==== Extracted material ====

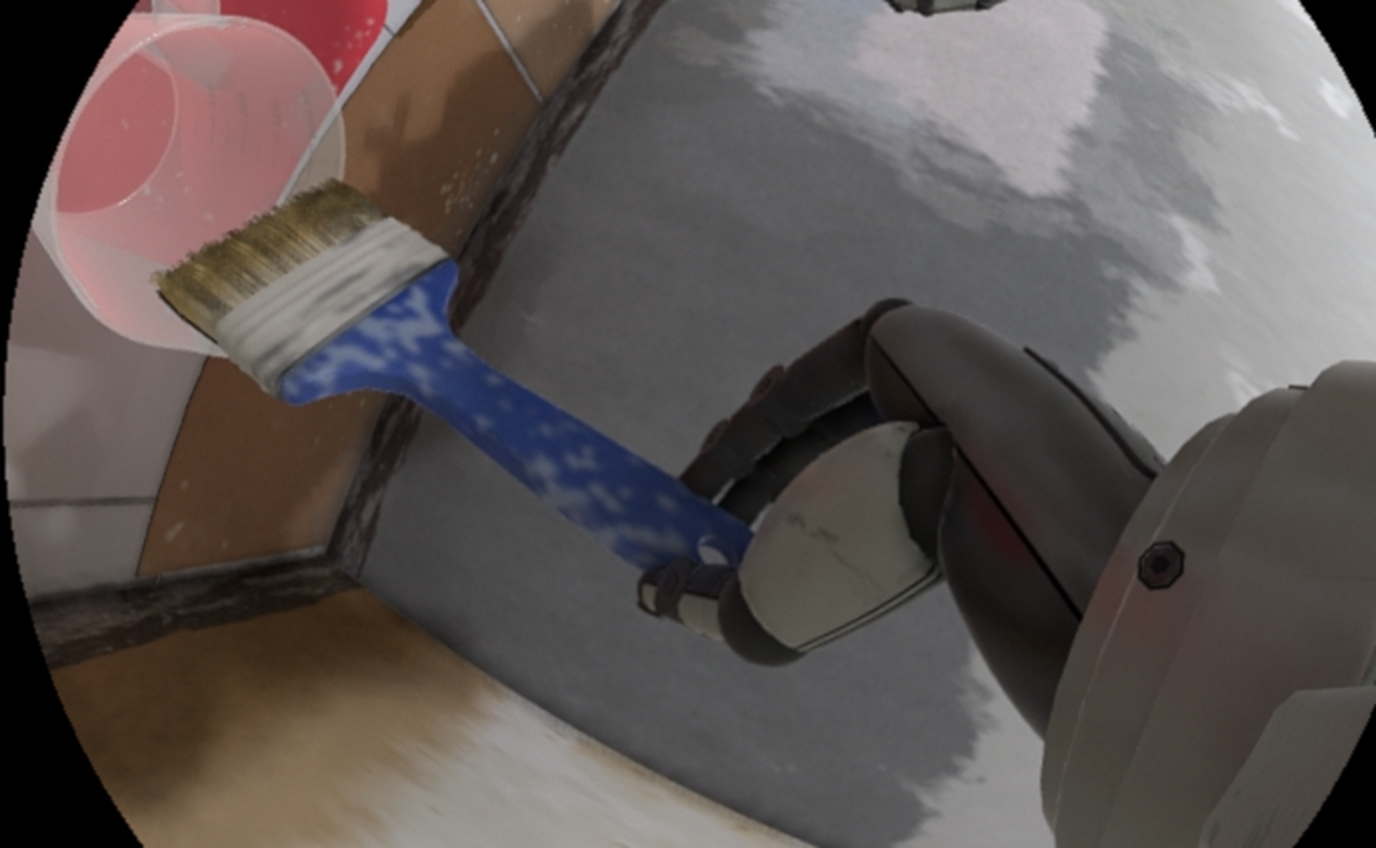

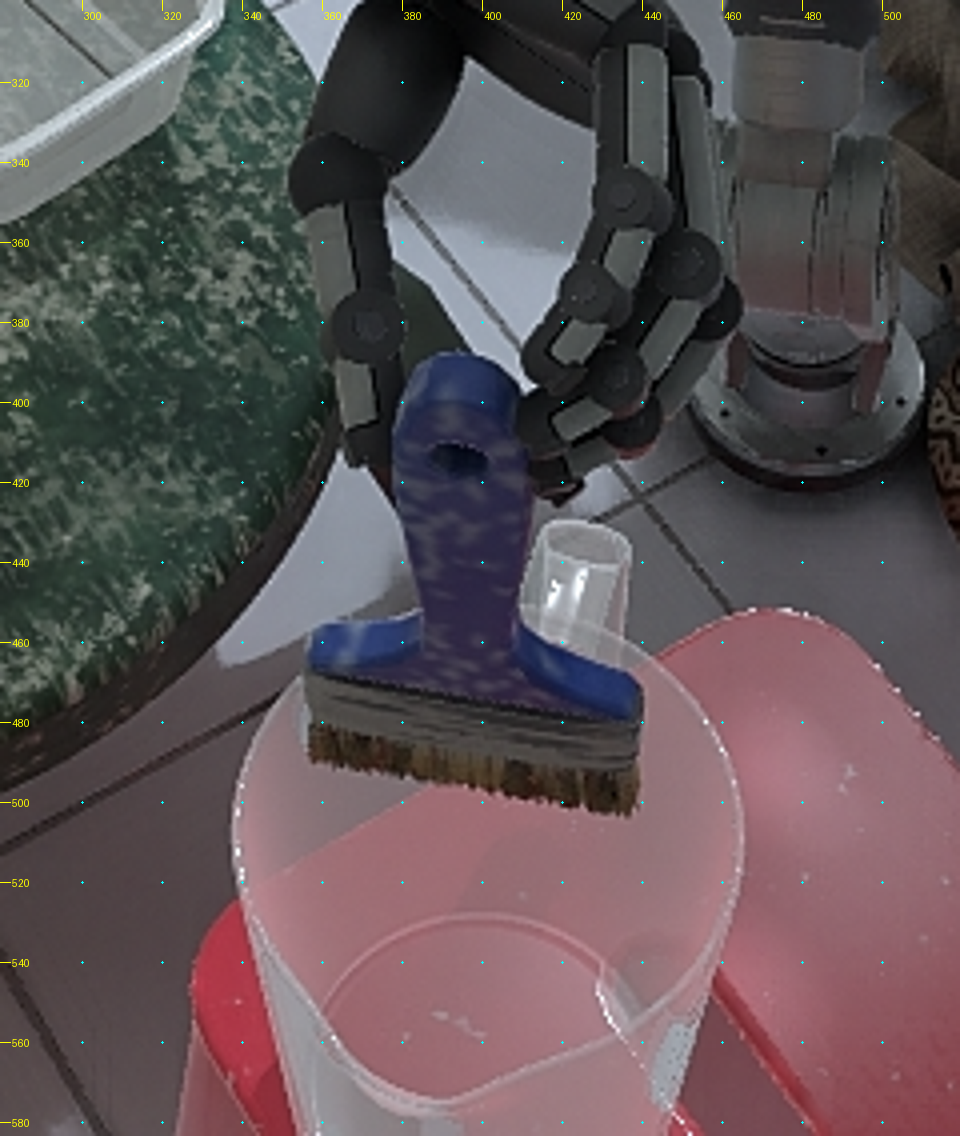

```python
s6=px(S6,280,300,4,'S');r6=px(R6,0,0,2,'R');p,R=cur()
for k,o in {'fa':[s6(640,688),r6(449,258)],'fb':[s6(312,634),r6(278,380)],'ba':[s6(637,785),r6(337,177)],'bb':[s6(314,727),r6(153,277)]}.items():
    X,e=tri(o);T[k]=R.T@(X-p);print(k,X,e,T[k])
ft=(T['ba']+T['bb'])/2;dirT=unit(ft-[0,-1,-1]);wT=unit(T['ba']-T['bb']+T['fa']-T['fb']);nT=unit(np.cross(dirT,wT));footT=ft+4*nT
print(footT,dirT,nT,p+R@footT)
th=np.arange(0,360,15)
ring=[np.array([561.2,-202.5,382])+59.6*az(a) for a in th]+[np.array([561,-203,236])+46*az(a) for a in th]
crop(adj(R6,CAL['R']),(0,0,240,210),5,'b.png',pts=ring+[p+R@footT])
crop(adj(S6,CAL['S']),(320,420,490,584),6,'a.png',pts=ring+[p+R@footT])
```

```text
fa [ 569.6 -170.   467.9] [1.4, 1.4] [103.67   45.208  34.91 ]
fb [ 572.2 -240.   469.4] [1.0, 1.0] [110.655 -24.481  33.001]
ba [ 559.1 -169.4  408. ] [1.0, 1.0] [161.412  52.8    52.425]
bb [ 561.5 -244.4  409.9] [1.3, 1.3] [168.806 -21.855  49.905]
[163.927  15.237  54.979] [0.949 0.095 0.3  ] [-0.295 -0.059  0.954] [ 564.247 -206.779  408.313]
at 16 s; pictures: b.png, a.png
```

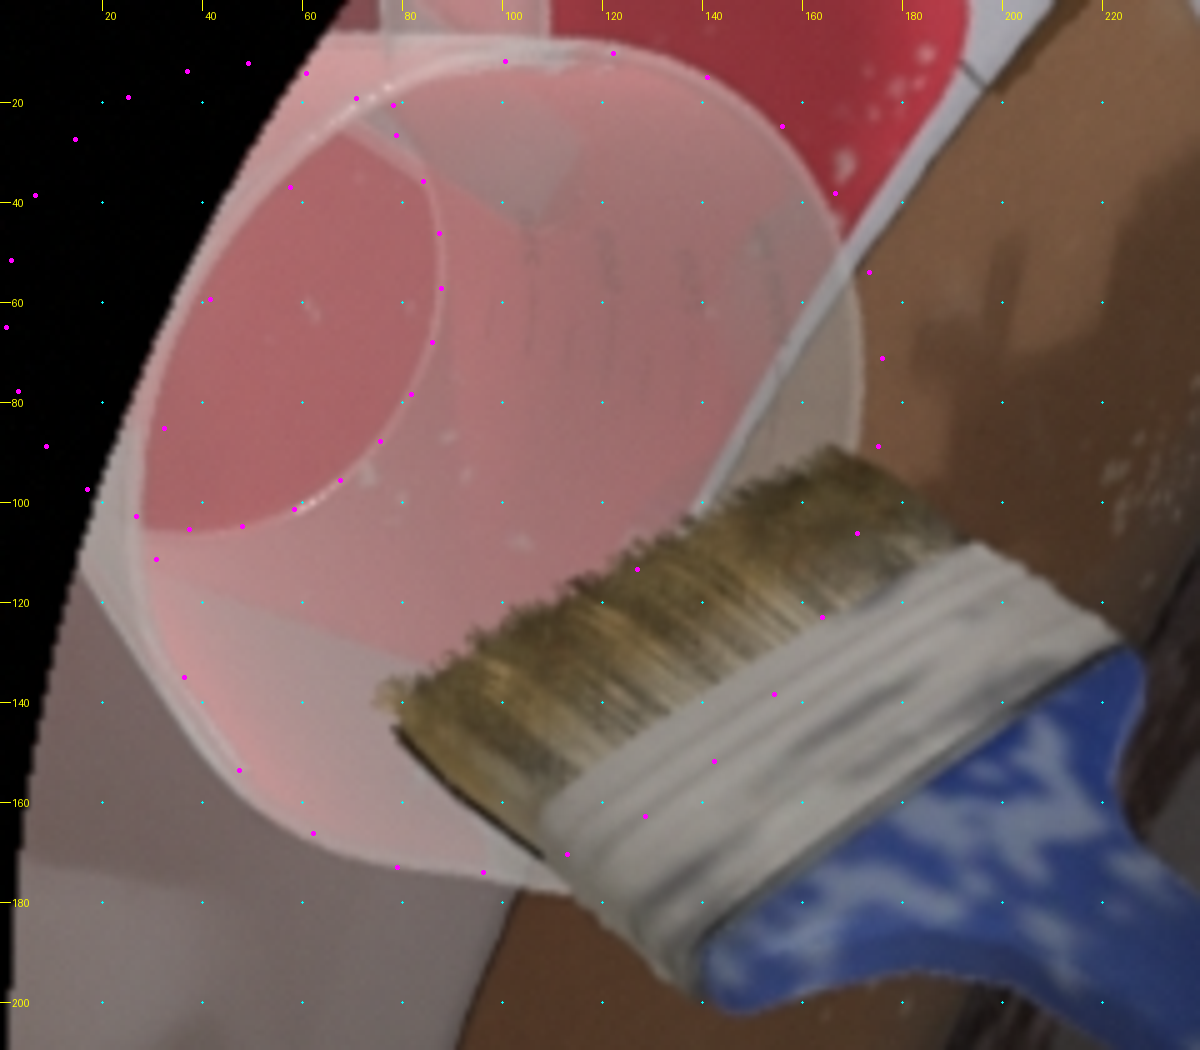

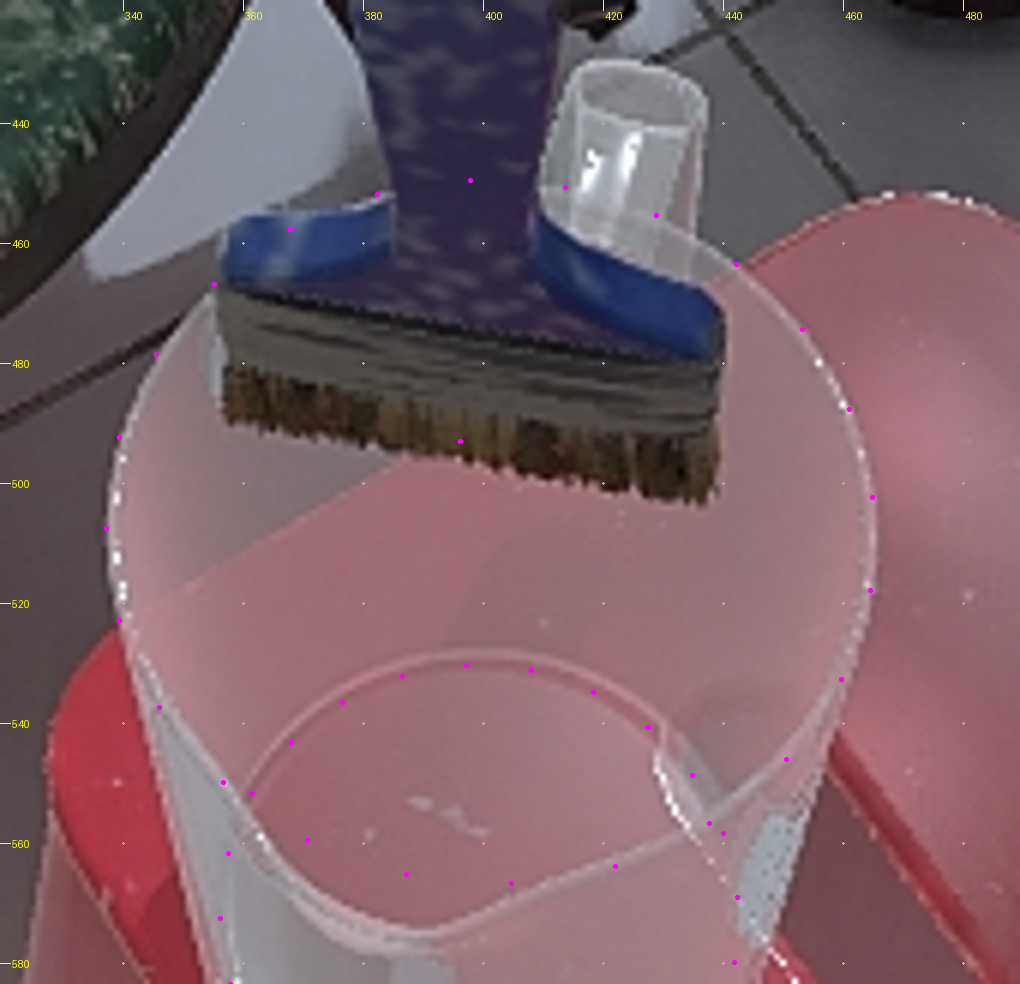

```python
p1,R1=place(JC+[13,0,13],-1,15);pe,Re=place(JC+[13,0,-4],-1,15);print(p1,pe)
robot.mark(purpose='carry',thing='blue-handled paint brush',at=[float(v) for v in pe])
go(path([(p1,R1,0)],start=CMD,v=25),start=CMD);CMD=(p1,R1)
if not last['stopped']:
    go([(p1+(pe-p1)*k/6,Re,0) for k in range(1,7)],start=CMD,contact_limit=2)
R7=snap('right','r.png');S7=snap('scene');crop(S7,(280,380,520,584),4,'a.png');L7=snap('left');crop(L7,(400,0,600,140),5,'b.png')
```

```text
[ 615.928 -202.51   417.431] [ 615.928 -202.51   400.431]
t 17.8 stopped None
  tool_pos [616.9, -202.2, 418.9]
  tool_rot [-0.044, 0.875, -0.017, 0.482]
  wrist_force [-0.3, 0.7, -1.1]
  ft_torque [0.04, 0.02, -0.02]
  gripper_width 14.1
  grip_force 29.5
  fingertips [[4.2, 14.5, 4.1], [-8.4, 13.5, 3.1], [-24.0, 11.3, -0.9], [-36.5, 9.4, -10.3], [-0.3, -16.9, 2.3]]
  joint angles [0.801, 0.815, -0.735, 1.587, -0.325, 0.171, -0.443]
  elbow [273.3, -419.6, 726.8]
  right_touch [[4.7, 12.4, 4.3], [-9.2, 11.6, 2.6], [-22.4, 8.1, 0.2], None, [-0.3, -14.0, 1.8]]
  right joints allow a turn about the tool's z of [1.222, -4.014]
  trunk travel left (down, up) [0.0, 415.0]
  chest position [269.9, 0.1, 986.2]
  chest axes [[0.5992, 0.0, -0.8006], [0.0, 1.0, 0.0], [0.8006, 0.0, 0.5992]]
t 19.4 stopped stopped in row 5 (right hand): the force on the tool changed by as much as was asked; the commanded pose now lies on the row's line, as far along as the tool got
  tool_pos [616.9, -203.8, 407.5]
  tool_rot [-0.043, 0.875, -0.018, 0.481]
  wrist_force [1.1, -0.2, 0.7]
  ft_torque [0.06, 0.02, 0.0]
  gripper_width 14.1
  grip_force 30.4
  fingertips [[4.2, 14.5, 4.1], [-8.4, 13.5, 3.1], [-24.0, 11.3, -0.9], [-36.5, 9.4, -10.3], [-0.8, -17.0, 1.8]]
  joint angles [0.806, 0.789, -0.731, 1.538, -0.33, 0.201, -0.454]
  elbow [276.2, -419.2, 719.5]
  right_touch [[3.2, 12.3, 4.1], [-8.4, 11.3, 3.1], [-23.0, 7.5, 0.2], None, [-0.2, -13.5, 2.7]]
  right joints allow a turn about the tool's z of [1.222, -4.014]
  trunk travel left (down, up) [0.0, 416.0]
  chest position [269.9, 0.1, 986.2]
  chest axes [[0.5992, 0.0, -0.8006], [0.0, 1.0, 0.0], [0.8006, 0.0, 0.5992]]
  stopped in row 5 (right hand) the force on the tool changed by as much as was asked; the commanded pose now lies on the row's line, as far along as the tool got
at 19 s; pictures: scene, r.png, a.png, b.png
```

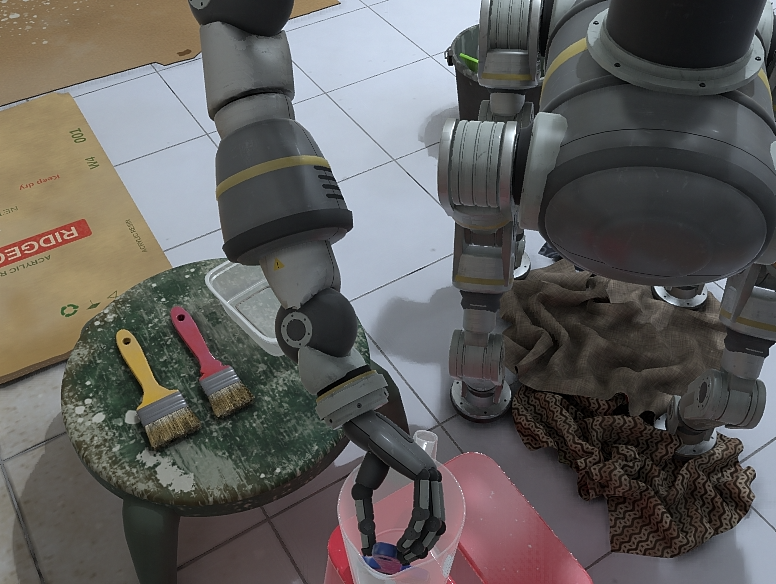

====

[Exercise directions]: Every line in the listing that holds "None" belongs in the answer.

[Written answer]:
t 17.8 stopped None
  right_touch [[4.7, 12.4, 4.3], [-9.2, 11.6, 2.6], [-22.4, 8.1, 0.2], None, [-0.3, -14.0, 1.8]]
  right_touch [[3.2, 12.3, 4.1], [-8.4, 11.3, 3.1], [-23.0, 7.5, 0.2], None, [-0.2, -13.5, 2.7]]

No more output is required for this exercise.